[portalpiyungan.co] Presiden Joko Widodo masih mengabaikan perintah Undang-undang Nomor 23 Tahun 2014 tentang Pemerintahan Daerah, khususnya Pasal 83. Sebab, Jokowi belum juga memberhentikan Basuki Tjahaja Purnama alias Ahok dari jabatannya sebagai Gubernur DKI Jakarta.
Sesuai Pasal 83 UU tentang Pemda, kepala daerah yang sudah sah secara hukum berstatus terdakwa harus diberhentikan sementara. Untuk gubernur atau wagub diberhentikan oleh presiden, bupati atau wabup dan wali kota atau wakil wali kota diberhentikan oleh menteri dalam negeri.
Sikap Jokowi dan jajarannya ini akhirnya menuai kritik dari berbagai kalangan.
Salah satu yang memberi perhatian serius terkait pelanggaran UU oleh Jokowi ini adalah ahli hukum pidana dari Universitas Islam Indonesia, Dr.Mudzakir.
Dr.
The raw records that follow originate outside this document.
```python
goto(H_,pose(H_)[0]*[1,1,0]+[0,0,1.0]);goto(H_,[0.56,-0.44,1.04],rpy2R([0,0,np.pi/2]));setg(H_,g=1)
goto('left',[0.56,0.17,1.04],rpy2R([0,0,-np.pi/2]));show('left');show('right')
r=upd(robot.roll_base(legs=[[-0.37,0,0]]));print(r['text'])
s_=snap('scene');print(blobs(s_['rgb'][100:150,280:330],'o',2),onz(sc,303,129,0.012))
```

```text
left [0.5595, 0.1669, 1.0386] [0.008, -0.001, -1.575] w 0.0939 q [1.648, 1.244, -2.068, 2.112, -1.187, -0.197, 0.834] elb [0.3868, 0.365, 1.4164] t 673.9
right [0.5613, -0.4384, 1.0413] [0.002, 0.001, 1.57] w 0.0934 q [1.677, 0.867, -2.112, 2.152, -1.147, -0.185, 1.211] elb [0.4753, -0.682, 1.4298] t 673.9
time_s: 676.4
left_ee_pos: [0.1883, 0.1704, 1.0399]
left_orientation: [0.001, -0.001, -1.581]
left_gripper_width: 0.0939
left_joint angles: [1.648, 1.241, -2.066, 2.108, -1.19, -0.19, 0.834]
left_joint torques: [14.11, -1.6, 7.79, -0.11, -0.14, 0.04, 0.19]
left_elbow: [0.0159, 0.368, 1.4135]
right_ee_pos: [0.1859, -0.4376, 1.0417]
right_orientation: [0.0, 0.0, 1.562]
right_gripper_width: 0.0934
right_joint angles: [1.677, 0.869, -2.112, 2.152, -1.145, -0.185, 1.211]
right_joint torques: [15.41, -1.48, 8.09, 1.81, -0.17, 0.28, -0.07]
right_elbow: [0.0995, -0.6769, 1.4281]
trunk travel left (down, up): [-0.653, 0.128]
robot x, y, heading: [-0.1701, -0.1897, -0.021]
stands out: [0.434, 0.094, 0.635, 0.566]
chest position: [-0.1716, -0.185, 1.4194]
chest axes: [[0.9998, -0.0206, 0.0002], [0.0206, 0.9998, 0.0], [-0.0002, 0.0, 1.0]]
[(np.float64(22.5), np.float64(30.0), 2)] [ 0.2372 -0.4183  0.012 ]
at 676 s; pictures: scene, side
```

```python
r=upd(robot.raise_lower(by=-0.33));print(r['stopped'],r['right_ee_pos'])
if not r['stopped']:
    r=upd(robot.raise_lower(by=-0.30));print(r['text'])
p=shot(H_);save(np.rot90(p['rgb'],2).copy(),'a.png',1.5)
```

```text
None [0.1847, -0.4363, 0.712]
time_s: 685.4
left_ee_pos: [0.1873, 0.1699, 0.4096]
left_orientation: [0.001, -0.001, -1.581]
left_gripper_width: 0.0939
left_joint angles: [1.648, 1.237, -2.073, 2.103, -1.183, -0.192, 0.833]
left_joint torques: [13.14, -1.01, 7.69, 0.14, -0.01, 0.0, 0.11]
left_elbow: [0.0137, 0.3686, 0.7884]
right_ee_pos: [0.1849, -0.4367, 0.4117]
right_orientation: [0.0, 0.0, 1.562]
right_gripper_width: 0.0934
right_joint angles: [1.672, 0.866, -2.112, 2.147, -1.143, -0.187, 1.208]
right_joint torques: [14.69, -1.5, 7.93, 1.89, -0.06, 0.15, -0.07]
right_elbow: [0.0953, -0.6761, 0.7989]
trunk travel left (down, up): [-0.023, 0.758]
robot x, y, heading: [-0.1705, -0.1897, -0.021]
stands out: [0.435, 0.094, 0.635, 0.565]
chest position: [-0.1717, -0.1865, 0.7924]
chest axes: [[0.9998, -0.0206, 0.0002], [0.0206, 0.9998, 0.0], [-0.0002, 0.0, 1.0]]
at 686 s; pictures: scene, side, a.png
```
Mudzakir menilai, pemerintah seolah membohongi dirinya sendiri, dengan tidak memberhentikan Ahok.
“Kalau dia mau jujur, pada saat sudah sidang kan terdakwa, maka harus diproses administrasinya. Kan disitu jelas sekali, mereka yang jadi tersangka atau terdakwa harus diberhentikan,” kata Mudzakir saat diminta menanggapi kasus Ahok, Kamis, 22 Desember 2016.
Menurut Mudzakir, pemerintah, dalam hal ini Presiden dan Kemendagri seperti tidak berterima kasih kepada UU. Sebab pada prinsipnya, pemberhentian itu dimaksudkan agar si Kepala Daerah bisa fokus menghadapi proses hukum, tanpa harus dipusingkan dengan urusan pemerintahan.
Sikap yang sekarang ditunjukkan, lanjut Mudzakir justru bisa menjadi bumerang yang pastinya akan berimbas buruk terhadap citra, bahkan terhadap komitmen Jokowi dan jajarannya dalam penegakan hukum di tanah air.
“Ya begitu jadi terdakwa yang berhenti dulu, konsentrasi terhadap perkaranya. Kalau sampai sekarang dibiarkan, menurut saya menjadi preseden yang kurang bagus,” sindirnya.
Seperti diketahui, saat ini Ahok telah resmi menjadi terdakwa kasus dugaan penistaan agama. Sidangnya pun sudah berjalan sejak dua pekan yang lalu, di Pengadilan Negeri Jakarta Utara, di Jalan Gajah Mada, Jakarta Pusat.
Ahok didakwa menistakan agama Islam, dan dijerat dengan Pasal 156a KUHPidana, yang ancaman hukumannya paling lama selama lima tahun penjara.